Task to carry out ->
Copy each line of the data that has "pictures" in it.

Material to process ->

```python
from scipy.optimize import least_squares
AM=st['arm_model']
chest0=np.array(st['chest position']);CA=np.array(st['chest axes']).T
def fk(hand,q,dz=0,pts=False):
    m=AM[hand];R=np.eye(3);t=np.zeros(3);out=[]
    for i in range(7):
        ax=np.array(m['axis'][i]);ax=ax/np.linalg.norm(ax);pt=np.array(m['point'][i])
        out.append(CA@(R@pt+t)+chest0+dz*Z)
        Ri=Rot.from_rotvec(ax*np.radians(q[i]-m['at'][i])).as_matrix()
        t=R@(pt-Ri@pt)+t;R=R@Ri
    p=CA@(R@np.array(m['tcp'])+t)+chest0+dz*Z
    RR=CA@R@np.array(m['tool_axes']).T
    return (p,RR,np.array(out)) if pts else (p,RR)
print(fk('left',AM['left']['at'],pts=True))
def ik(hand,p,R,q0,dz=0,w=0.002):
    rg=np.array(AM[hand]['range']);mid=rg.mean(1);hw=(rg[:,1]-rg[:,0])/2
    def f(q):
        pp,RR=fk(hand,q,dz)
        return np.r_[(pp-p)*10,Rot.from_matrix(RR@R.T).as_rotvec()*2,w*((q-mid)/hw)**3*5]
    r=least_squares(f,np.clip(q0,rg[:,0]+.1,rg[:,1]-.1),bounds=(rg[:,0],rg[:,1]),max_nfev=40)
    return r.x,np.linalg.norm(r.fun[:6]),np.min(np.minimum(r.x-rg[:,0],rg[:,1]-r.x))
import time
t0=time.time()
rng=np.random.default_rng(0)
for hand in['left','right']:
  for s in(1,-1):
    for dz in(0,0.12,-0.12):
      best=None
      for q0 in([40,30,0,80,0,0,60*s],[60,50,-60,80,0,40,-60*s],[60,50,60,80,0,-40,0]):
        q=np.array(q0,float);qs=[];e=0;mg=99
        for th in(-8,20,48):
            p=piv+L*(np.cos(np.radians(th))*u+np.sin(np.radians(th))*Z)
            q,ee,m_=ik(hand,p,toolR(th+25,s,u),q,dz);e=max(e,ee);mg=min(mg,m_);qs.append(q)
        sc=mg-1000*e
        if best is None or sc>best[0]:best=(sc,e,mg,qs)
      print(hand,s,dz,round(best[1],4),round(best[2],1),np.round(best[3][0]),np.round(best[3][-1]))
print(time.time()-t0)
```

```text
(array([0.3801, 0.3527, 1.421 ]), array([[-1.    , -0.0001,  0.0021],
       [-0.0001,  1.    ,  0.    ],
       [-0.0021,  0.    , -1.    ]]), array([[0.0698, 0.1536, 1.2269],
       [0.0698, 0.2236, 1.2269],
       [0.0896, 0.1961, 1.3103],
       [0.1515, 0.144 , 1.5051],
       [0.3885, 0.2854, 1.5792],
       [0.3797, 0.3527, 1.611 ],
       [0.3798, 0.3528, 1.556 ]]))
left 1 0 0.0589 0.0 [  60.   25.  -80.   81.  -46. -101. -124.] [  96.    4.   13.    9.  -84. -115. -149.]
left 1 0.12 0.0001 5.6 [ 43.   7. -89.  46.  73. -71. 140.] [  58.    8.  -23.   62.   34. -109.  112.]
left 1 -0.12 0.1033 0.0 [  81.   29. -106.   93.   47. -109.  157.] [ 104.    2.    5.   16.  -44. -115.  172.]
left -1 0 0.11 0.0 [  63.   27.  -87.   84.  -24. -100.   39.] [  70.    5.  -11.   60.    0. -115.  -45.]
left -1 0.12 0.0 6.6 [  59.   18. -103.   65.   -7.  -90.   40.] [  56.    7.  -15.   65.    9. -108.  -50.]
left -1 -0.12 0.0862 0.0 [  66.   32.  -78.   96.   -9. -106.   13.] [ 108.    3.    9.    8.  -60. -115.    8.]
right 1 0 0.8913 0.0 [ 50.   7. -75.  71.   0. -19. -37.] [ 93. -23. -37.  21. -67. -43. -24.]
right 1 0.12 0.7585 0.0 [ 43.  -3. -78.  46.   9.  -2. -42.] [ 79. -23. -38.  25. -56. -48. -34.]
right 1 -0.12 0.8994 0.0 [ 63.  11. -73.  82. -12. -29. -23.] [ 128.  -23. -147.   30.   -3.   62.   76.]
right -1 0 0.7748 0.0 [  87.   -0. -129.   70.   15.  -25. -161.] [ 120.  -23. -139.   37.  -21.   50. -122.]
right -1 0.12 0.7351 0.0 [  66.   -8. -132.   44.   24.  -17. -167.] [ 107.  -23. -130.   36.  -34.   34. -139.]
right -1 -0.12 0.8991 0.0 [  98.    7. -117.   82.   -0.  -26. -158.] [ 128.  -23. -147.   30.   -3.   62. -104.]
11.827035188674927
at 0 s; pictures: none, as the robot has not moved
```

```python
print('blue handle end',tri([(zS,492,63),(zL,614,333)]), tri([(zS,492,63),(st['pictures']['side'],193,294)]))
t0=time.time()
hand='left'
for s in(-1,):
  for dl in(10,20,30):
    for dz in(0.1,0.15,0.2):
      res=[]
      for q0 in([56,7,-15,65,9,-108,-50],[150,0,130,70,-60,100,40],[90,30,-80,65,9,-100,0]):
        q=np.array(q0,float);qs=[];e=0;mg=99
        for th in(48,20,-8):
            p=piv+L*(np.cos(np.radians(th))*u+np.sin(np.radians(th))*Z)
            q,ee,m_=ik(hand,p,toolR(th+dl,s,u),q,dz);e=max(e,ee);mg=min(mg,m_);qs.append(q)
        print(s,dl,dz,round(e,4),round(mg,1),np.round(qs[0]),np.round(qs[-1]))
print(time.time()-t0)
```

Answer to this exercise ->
at 0 s; pictures: none, as the robot has not moved
print('blue handle end',tri([(zS,492,63),(zL,614,333)]), tri([(zS,492,63),(st['pictures']['side'],193,294)]))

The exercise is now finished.